These are just my wild guesses but, for Switzerland, I’d say:
Low interest rates are mainly a function of the strong frank (and, reversely, the weak euro and the european economic/financial problems). Inflation went mainly into higher imported prices, which were already high. For us, with big export and import balances, inflation is a processus that is relative to the inflation faced by other countries. Our interest rates were/are low but the ECB and FED had it set low too, so we mainly went business as usual with a policy that favoured exporting companies.
For the US:
Low interest rates benefited businesses and those who borrowed to buy assets. The compensation gap has increased, so additional company profits went preferentially into the hands of executives, some well paid technical jobs and shareholders. That money went mainly into inflating investment assets prices, like stocks and real estate. Few of the newly created/available money went into general consumption or, at least, not enough to create an inflationary shock.
In 2020, the money went into tax credits, unemployment benefits, stimulus checks and PPP loans to businesses. At the same time, foreclosures were blocked and real estate asset prices went through the roof, so people could feel safer and had more money both available, and that they could get on credit, to spend, as well as more willingness to spend it from 2021 onward since they had been restrained in their opportunities to do so the year prior.

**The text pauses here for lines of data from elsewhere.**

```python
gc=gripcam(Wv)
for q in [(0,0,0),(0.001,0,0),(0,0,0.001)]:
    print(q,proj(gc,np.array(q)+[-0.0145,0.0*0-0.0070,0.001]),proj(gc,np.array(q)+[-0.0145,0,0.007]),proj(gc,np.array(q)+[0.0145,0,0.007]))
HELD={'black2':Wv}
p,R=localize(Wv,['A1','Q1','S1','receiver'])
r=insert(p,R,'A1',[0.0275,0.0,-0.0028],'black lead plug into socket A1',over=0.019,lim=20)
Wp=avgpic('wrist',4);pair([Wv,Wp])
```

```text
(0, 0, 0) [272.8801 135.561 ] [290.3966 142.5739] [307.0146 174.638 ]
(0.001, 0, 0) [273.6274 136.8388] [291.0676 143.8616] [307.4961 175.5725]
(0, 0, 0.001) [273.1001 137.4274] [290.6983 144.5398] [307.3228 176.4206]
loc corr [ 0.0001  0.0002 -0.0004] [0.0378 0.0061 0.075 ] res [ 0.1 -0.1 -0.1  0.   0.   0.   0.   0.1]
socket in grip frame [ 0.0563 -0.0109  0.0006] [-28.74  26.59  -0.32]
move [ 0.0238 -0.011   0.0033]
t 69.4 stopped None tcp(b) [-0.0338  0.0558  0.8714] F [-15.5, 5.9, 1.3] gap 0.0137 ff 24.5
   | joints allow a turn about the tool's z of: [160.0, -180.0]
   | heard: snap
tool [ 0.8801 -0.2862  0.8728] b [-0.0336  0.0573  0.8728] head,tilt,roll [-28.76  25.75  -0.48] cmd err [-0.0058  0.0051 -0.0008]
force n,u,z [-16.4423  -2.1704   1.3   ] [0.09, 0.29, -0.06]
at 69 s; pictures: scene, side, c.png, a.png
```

Demand for ordinary consumption goods went through the roof, which is one part of why we had inflation this time. The other part are supply chain constraints, that made things baloon from the suply side of things.

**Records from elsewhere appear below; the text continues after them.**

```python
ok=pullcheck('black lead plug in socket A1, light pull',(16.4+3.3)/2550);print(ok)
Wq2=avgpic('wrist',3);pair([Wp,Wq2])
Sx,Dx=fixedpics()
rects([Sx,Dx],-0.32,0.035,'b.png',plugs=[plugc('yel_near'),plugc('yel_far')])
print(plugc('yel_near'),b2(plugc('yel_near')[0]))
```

My take is that, in order to maximize its total wealth, a capitalistic society has to concentrate most of its riches in the hands of few, so as not to funnel inflation too widly. Those people can then use their wealth as leverage to keep things working that way, which prevents the collapse of their riches, as well as the whole capitalistic model they’re built on. A more redistributing society would hit an inflationary threshold earlier, since more of the available wealth would be spent regularly. The median member of the society would be richer, but the total wealth available in the society would be lower. The limit on that system is reached when inequalities are great enough to funnel social disorder, the fear of which is what should keep the more wealthy people (speaking of the top 0.1%, not just average higher end middle class) in check.